The Prime Minister, Boris Johnson, 56, has moved to resolve a family quarrel by giving a peerage to his brother, Jo, 48, who resigned from his brother’s government and quit politics altogether in September last year over Brexit, citing a conflict “between family loyalty and the national interest”.
Jo, who was once the Financial Times’s India correspondent based in Delhi and then developed good relationships with his Indian counterparts as universities and science minister, is expected to add a sympathetic voice in support of India when he joins the Tory benches in the House of Lords.
His tweet announcing his departure from the government last year was something of a bombshell. “It’s been an honour to represent Orpington for 9 years & to serve as a minister under three PMs,” said Jo,a much quieter figure compared with flamboyant elder brother. In recent weeks I’ve been torn between family loyalty and the national interest — it’s an unresolvable tension & time for others to take on my roles as MP & Minister….It’s time to move on.”
The BBC’s assistant political editor, Norman Smith, explained Jo’s departure by commenting: “This isn’t some minor family tiff. This is Jo Johnson trying to cut the political legs from under his brother in a very, very public way because he is saying in effect, ‘I don’t really trust my brother. I don’t have confidence in what he’s doing. I don't think I can carry on as a Tory MP. And the timing and the fact that he’s chosen to go public with it in this way is designed to basically put the skids under his brother.”
This was also speculation that Jo had reservations about Boris splitting from his wife of 25 years, Marina Wheeler, while she was battling cervical cancer. It was also not known what Jo thought of his brother’s girlfriend, Carrie Symonds.
Since then, Boris has survived a near death experience after contracting coronavirus. His divorce from Marina has been finalised, and he has had a baby son with 32-year-old Carrie, who now lives in 10 Downing Street with the Prime Minister as his “fiancée”. After leaving politics, Jo has kept a low profile but he did turn up on October 2 last year for the commemoration of Gandhi’s 150 birth anniversary held by the statue of the Mahatma in Parliament Square in London. Jo is among 36 people being elevated to the Lords.

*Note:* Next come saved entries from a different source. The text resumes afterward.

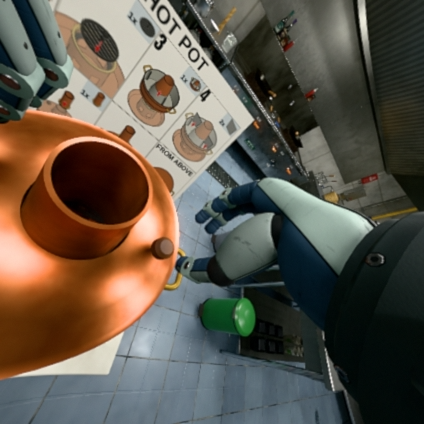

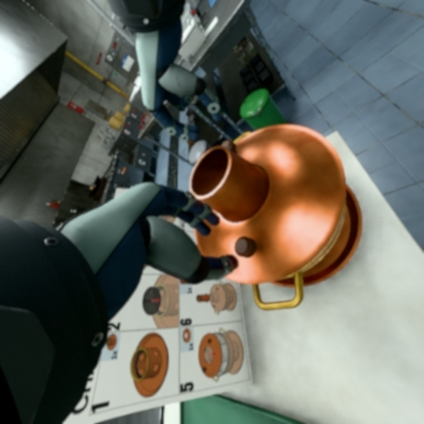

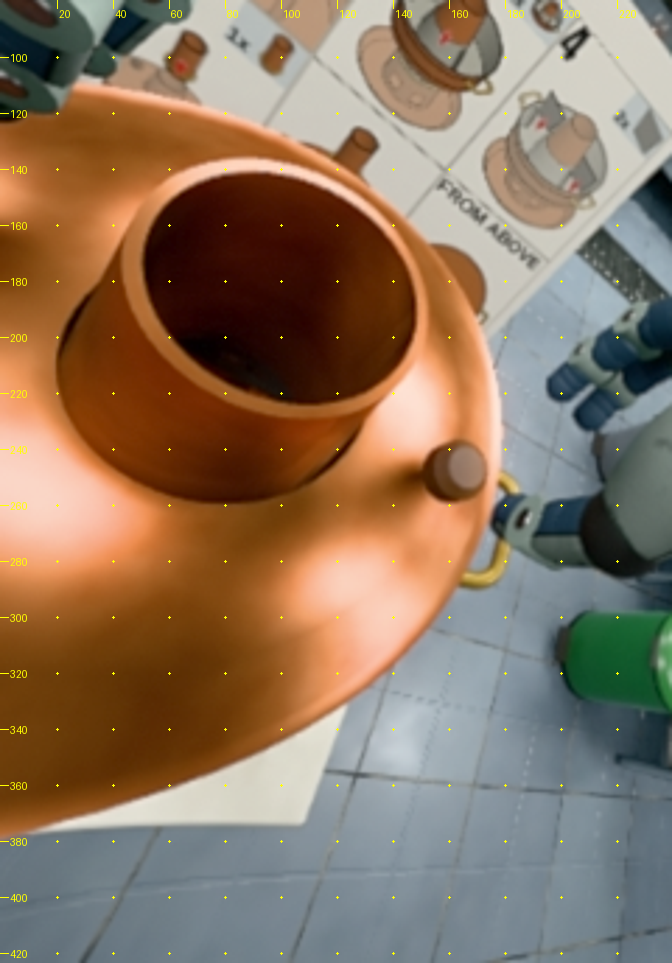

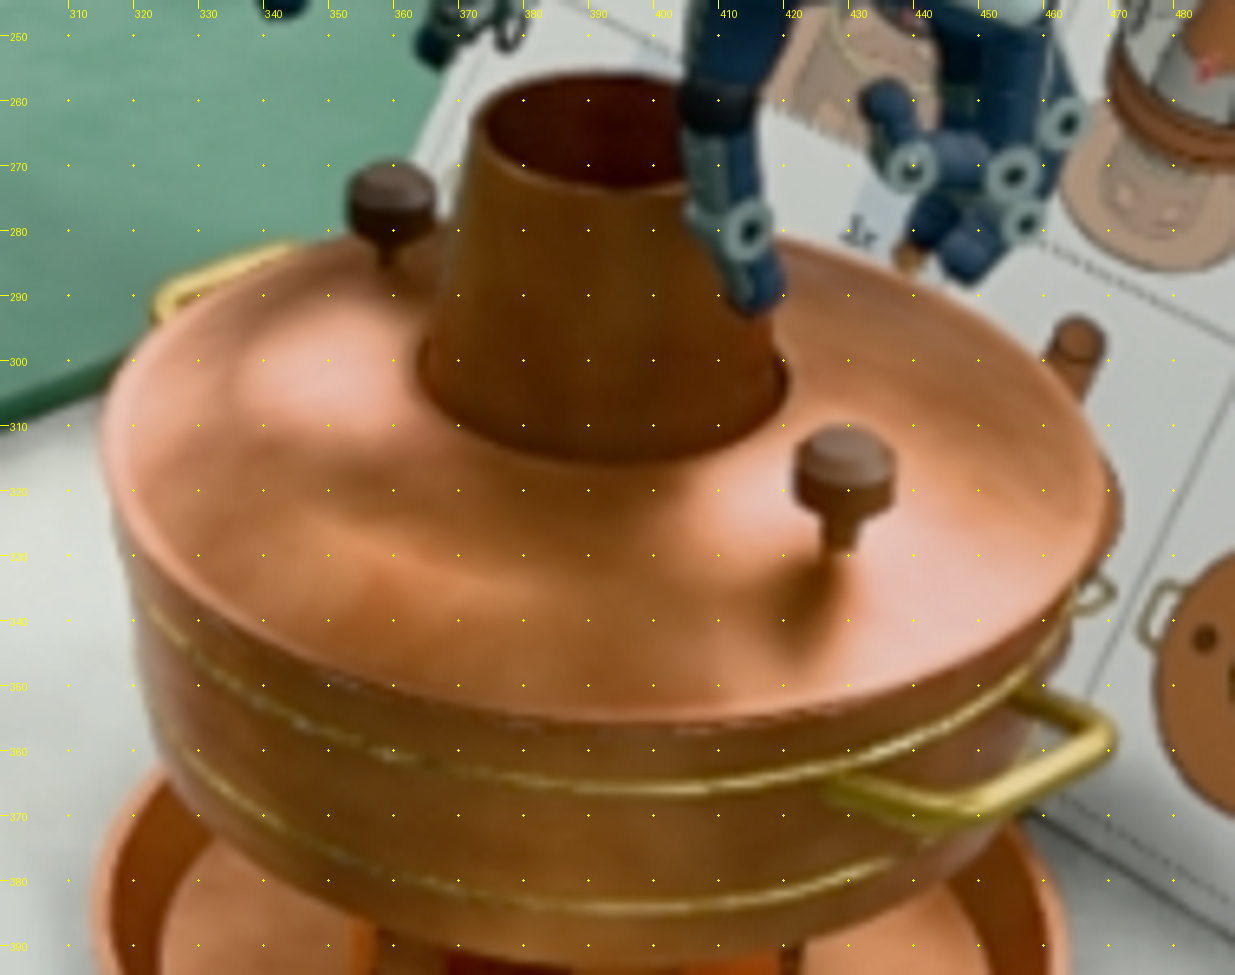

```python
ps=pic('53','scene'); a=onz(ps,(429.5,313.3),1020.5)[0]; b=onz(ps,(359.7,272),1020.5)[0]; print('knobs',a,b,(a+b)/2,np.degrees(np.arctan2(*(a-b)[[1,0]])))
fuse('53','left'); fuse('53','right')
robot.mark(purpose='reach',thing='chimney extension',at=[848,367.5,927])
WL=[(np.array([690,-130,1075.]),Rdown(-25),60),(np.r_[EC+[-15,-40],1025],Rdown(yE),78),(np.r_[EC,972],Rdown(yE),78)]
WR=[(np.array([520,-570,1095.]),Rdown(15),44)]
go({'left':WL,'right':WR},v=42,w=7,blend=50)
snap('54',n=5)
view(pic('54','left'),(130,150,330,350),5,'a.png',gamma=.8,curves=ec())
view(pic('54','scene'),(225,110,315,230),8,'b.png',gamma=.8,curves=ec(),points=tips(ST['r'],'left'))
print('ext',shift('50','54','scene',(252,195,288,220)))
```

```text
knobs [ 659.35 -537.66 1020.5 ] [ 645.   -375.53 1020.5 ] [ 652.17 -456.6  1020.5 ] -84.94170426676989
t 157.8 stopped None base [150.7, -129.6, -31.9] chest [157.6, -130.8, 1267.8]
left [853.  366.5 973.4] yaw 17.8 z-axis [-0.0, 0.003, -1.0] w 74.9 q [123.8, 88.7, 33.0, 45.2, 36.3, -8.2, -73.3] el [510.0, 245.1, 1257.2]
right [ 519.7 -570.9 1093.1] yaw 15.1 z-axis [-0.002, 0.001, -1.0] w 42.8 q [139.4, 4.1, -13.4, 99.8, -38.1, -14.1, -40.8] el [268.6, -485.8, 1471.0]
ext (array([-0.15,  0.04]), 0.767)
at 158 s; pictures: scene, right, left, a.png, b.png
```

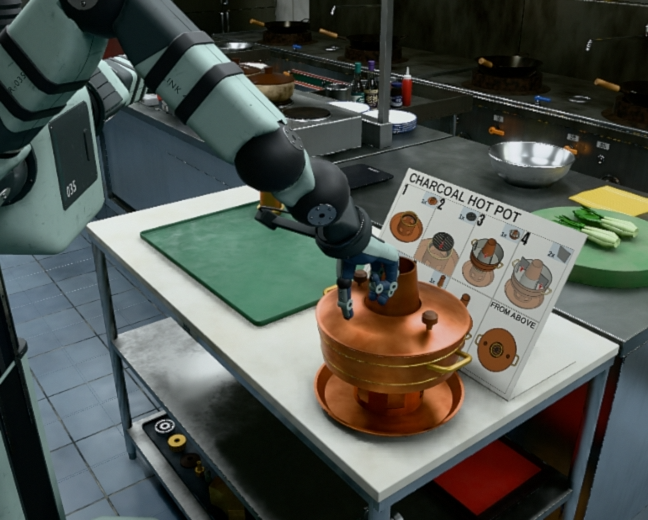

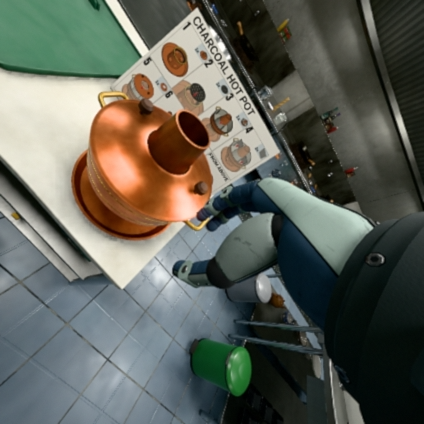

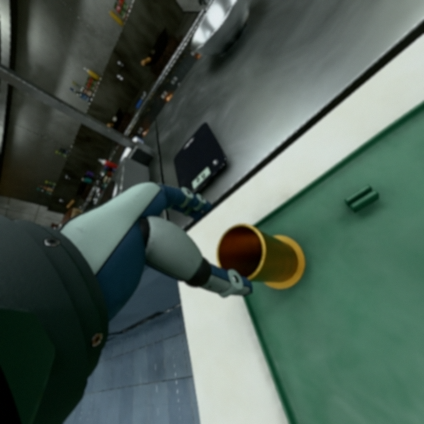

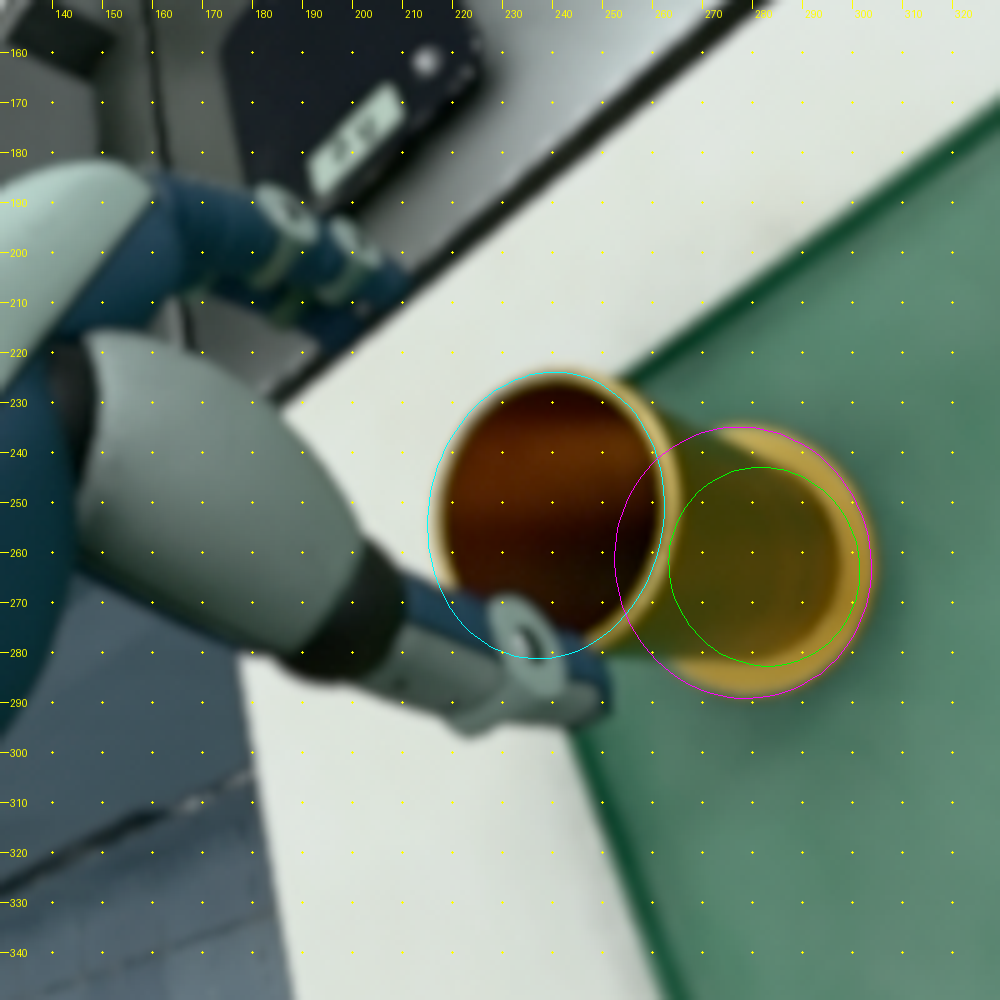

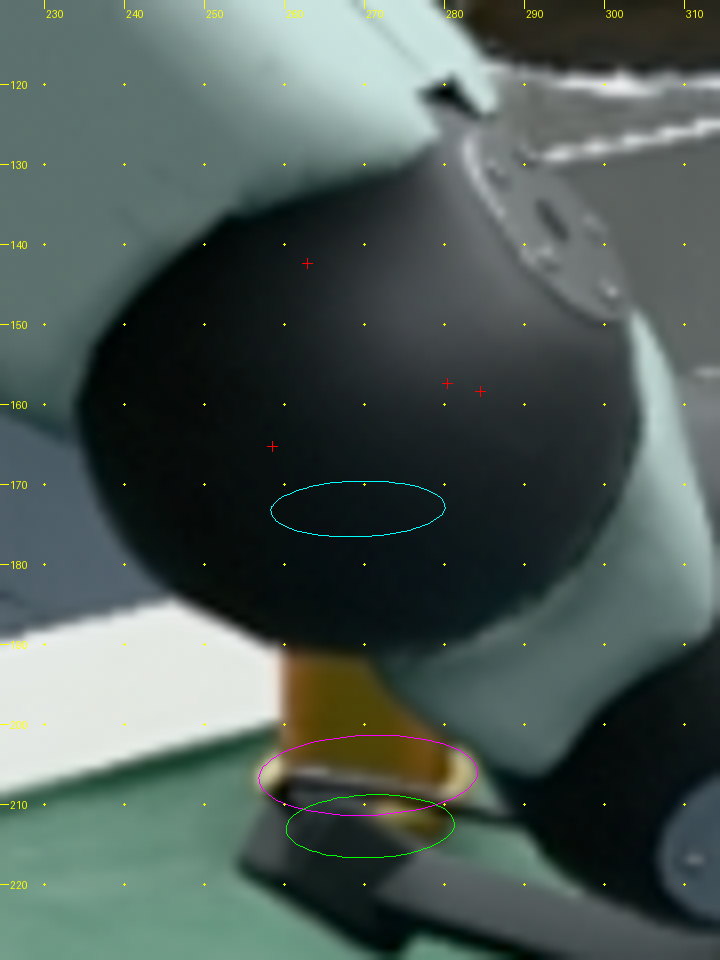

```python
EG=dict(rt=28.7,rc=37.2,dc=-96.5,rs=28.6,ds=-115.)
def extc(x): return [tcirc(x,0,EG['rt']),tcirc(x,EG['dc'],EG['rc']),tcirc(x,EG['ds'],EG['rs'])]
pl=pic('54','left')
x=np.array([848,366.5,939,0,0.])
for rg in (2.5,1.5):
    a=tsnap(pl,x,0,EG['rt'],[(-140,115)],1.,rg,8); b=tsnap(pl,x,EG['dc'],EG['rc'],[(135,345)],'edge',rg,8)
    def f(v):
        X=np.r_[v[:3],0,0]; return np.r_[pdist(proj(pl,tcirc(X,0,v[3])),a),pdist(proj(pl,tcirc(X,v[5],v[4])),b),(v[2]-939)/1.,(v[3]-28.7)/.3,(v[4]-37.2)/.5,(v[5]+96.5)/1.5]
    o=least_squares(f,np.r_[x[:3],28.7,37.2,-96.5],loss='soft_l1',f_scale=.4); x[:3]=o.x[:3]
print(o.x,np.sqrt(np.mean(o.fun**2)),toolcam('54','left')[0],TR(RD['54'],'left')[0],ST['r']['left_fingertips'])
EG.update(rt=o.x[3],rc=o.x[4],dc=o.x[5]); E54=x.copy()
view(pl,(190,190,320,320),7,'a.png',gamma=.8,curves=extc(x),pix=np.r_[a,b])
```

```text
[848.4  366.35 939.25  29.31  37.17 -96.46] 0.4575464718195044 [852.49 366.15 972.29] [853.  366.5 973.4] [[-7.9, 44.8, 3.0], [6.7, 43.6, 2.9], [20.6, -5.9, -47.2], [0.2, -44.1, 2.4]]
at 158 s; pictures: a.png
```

Apart from Ian Botham, former England all-rounder and staunch Brexit supporter, whose elevation has been well trailed,, they include the columnist Charles Moore, who has been Boris’s editor at The Daily Telegraph and the Russian media mogul Evgeny Lebedev, owner of the London Evening Standard; Veronica Wadley, a former editor of the Standard and Boris’s former colleague at the Daily Telegraph where she was deputy editor; and Philip May, husband of former Prime Minister Teresa May.
Boris has also offered an olive branch by giving peerages to two former Tory anti-Brexit heavyweights who were effectively thrown out the Conservative for voting against his government – former chancellors Ken Clarke and Philip Hammond.
Among people of Asian origin, peerages have been given to Conservative Party Treasurer Aamer Sarfraz, and Prem Sikka, a professor of accounting at the University of Sheffield. The latter was nominated by the former Labour leader Jeremy Corbyn.
It is traditional for outgoing Speakers to be sent to the Lords but John Bercow has been denied this honour because of his regular clashes with senior Tory ministers when he was in charge of the Commons from 2009 to 2019.
Inevitably, Boris was accused of choosing peers from a close circle of friends and acolytes.
Scottish National Party MP Pete Wishart called the selection “the worst kind of cronyism”, accusing the Prime Minister of giving jobs for life to “friends and those who have done him favours”.
The Liberal Democrats’ leader in the Lords, Lord Newby, added: “By giving a large number of his cronies peerages, he has shown that the Tories have abandoned any pretence of reducing the size of the bloated (830 strong) House of Lords.”